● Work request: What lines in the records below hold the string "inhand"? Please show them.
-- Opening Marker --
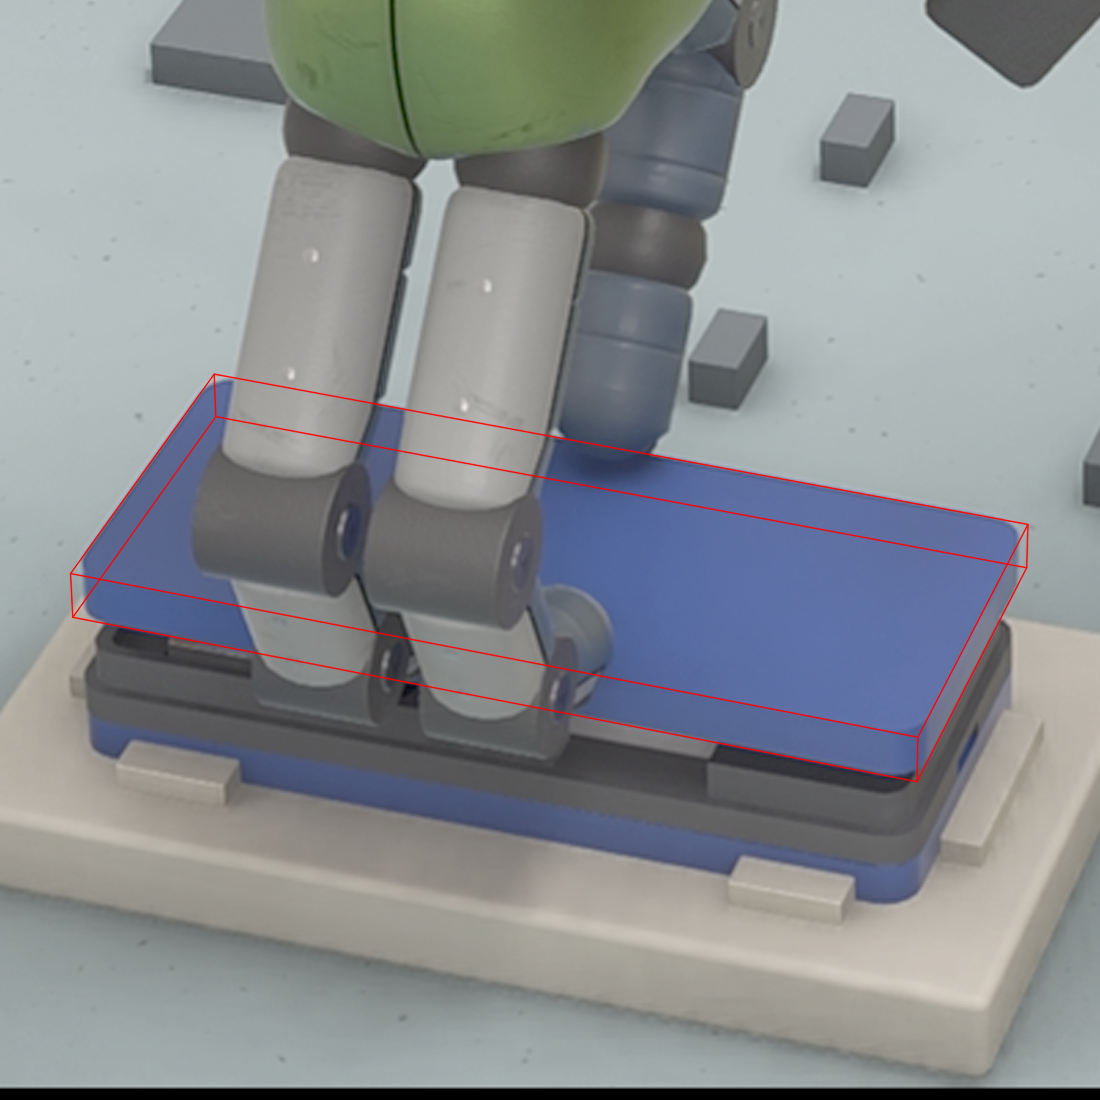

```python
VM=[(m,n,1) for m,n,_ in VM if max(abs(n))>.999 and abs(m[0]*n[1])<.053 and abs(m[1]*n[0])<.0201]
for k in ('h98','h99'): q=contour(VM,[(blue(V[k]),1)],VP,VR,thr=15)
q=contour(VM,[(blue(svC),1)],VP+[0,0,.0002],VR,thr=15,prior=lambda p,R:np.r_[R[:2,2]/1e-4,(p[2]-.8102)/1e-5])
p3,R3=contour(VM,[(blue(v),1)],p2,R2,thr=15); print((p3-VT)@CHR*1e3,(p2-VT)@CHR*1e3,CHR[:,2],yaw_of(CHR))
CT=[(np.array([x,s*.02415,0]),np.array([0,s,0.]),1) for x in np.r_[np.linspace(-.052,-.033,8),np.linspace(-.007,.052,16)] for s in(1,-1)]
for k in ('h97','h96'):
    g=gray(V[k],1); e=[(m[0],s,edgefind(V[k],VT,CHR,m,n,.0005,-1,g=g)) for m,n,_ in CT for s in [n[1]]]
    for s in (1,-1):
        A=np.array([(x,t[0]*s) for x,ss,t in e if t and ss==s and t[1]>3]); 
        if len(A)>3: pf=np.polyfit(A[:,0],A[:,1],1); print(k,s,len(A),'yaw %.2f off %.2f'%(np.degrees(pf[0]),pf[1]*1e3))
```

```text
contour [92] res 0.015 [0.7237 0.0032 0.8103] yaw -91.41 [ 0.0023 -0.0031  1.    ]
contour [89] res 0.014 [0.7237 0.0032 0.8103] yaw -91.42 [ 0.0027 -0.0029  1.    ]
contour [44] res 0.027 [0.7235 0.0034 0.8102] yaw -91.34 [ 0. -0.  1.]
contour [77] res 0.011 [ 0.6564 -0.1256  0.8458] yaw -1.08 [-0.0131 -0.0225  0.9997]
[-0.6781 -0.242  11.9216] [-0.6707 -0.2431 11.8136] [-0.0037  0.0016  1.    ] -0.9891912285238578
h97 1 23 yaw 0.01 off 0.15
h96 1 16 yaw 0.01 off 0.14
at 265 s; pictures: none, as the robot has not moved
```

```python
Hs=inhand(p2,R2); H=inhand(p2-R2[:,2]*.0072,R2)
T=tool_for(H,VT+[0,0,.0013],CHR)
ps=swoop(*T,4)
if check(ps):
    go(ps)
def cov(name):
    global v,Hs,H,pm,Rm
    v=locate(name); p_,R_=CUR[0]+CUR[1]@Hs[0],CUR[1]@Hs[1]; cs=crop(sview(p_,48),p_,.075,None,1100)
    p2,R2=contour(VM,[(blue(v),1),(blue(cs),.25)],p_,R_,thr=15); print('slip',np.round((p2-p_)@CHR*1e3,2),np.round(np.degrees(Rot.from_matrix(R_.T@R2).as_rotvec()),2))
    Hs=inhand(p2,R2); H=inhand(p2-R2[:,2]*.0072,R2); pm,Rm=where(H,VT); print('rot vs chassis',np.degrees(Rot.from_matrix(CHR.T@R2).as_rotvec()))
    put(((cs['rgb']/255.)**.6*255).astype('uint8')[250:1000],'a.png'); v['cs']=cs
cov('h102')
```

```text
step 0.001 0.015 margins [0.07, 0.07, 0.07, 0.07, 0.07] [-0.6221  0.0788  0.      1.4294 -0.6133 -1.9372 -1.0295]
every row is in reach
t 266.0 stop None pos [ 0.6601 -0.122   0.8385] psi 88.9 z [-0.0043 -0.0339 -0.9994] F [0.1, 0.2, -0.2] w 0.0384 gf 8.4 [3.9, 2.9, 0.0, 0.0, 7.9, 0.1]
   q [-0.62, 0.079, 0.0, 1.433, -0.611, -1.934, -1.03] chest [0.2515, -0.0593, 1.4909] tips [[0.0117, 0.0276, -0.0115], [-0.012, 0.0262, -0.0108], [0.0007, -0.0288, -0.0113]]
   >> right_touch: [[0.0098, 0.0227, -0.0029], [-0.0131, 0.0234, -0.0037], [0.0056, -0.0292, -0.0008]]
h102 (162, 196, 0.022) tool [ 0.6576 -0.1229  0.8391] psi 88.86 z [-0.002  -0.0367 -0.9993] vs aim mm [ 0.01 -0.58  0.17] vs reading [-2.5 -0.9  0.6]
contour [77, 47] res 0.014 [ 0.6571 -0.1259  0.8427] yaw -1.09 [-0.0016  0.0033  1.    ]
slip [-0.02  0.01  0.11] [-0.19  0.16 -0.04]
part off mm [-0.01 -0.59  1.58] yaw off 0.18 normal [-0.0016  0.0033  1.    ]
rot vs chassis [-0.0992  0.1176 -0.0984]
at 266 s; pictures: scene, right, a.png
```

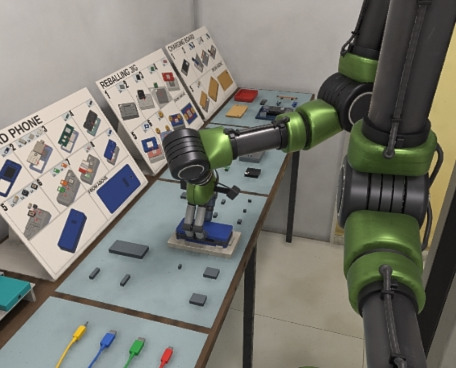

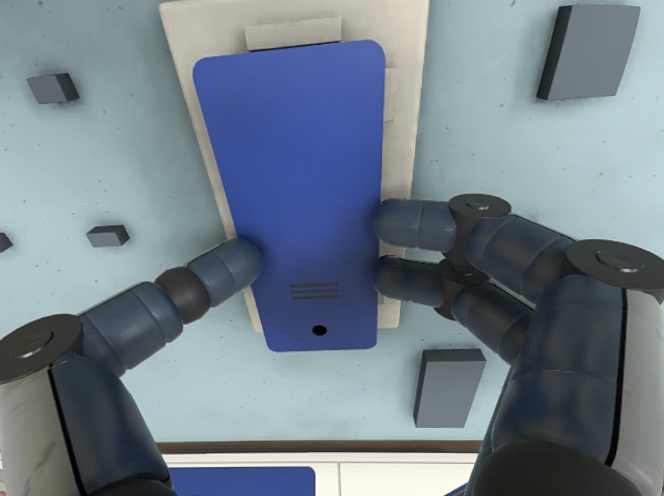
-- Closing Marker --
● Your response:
Hs=inhand(p2,R2); H=inhand(p2-R2[:,2]*.0072,R2)
    Hs=inhand(p2,R2); H=inhand(p2-R2[:,2]*.0072,R2); pm,Rm=where(H,VT); print('rot vs chassis',np.degrees(Rot.from_matrix(CHR.T@R2).as_rotvec()))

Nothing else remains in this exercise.